If Bloomberg’s reporters are correct, Boeing’s (NYSE: BA) CEO James McNerney, who is also chairman of the Procter & Gamble (NYSE: PG) board of directors compensation and leadership development committee, has pressed to oust Robert McDonald, the consumer products firm’s chief executive. McNerney’s pressure is outrageous, given his own tenure as Boeing’s head.
Since McNerney joined Boeing, its shares have performed no better than the Dow Jones Industrial Average. As a matter for fact, the stock has dropped 15% over the past five years. Boeing has blundered enough since McNerney became CEO that it is a wonder he has kept his own job.
McNerney objects to the fact that McDonald has dropped earnings estimates three times over the past year.
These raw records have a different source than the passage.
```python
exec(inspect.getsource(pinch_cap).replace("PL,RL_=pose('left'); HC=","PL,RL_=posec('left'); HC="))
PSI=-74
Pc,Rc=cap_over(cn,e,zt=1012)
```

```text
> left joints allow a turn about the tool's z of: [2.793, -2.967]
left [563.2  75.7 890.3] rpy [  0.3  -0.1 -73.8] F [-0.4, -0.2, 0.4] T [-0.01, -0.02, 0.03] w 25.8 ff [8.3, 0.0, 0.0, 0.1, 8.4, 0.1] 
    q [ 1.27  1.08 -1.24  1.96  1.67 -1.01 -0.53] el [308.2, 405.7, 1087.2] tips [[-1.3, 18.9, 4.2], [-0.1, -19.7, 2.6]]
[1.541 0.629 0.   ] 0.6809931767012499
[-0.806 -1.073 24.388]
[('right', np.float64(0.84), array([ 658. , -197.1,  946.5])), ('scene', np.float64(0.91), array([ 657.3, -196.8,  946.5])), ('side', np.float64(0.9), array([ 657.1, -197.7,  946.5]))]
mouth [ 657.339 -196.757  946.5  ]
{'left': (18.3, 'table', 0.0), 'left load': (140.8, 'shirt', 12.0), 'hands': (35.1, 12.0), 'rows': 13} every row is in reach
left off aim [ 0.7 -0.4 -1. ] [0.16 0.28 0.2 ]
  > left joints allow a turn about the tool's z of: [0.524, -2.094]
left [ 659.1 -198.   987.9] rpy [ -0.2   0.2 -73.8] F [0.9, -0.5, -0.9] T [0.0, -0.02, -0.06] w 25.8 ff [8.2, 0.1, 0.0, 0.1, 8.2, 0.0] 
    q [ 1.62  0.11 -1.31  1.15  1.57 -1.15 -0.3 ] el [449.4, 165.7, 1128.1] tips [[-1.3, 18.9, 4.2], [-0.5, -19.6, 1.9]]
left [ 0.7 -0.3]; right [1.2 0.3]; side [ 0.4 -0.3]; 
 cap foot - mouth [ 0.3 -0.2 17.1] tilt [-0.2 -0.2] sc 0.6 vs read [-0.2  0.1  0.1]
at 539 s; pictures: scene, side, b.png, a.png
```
McNerney has conveniently forgotten that Boeing revised its earnings down in early 2009. Boeing also dropped earnings projections in 2003. The multiple delays of the Boeing 787 Dreamliner flagship are the stuff of mismanagement legend. McNerney should have been dismissed long ago, if earnings and executive performance are the primary yardsticks.
One problem that P&G’s board has with the McDonald issue is that its board members erred when they made McNerney one of the primary judges of McDonald’s performance. Because of McNerney’s own performance, the board should have named another of its members to act as head of its compensation and leadership development committee.
McDonald’s tenure as the chief executive of P&G may have been marred by slow sales growth and disappointing profits. The steward of one of the great corporate brands in the world probably should have done better. Ultimately, if P&G has not lived up to its promise, McDonald deserves the blame. And underperformance may cost him his job.
If the board does fire McDonald, it will be a great shame that McNerney is one of the judges.